Tidak berhenti di situ. Bulan lalu, saya sedang menonton drakor The Trauma Code: Heroes on Call, drakor medis-komedi dengan plot yang lumayan intens. Tanpa tau jalan ceritanya, Om saya yang lewat di ruang tengah spontan berkomentar,
“Laki kok nontonnya drakor? Tonton film action kek.”

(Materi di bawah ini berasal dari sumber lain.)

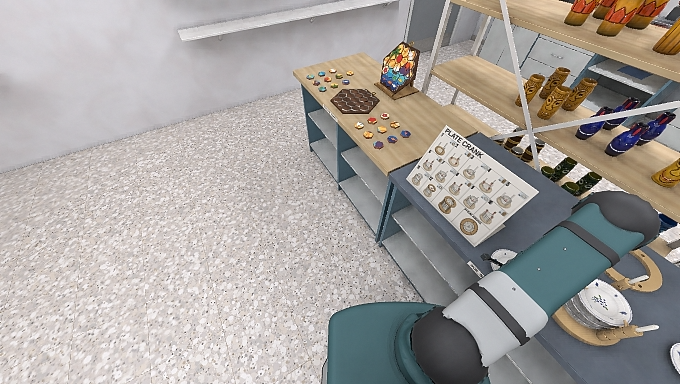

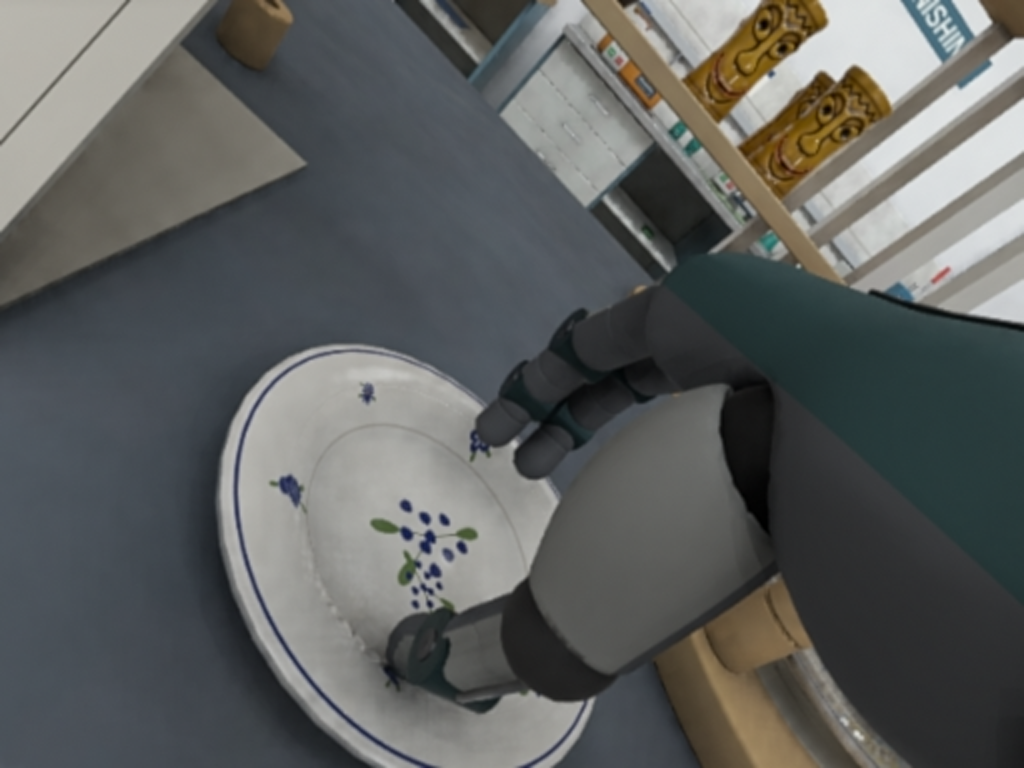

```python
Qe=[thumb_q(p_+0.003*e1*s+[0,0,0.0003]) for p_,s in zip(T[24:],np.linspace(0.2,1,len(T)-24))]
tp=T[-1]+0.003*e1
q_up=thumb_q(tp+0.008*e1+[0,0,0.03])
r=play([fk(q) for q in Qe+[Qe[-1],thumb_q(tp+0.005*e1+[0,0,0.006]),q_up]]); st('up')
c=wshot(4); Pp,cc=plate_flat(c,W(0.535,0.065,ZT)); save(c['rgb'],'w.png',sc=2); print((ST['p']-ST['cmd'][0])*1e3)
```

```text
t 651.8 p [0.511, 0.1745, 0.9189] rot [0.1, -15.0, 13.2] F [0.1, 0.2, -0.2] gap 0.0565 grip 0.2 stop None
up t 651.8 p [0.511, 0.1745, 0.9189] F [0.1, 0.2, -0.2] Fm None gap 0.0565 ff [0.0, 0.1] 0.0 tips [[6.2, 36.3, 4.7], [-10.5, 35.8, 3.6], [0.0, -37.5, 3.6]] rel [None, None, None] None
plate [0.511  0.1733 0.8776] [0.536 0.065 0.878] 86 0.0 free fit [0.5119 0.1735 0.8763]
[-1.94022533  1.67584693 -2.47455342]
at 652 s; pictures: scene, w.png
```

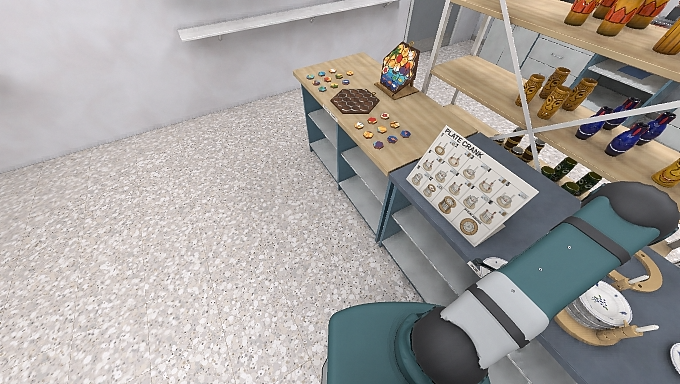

Nada bicaranya santai, tapi tetap mengandung penghakiman yaumul hisab
Lucu juga ya. Tanpa peduli seberapa tegang alur ceritanya, atau seberapa menarik pembangunan karakternya, begitu tahu ini produksi Korea, langsung dicap “kurang laki”. Baru-baru ini saya juga mendapatkan rekomendasi musisi bernama Eaj dari teman dekat saya. Produksi musiknya matang, liriknya dalam, dan sepenuhnya berbahasa Inggris, tanpa terdengar sama sekali aksen bahasa lain. Bahkan saat awal mendengar, saya kira dia bule Amerika, sampai akhirnya dikasih tahu oleh teman saya bahwa dia sebenarnya keturunan Korea-Amerika, dulunya juga member boyband Korea. Saya akui, rekomendasi teman saya memang belum pernah gagal, tapi tetap saja, saya sempat mikir dua kali waktu mau follow akun Instagram Eaj. “Nanti dikira Korea-Koreaan lagi nggak, ya?” Jadi, sebenarnya fenomena apa yang sudah saya alami secara berulang-ulang ini? Atau jangan-jangan di luar sana juga ada mas-mas yang punya pengalaman yang sama dengan saya?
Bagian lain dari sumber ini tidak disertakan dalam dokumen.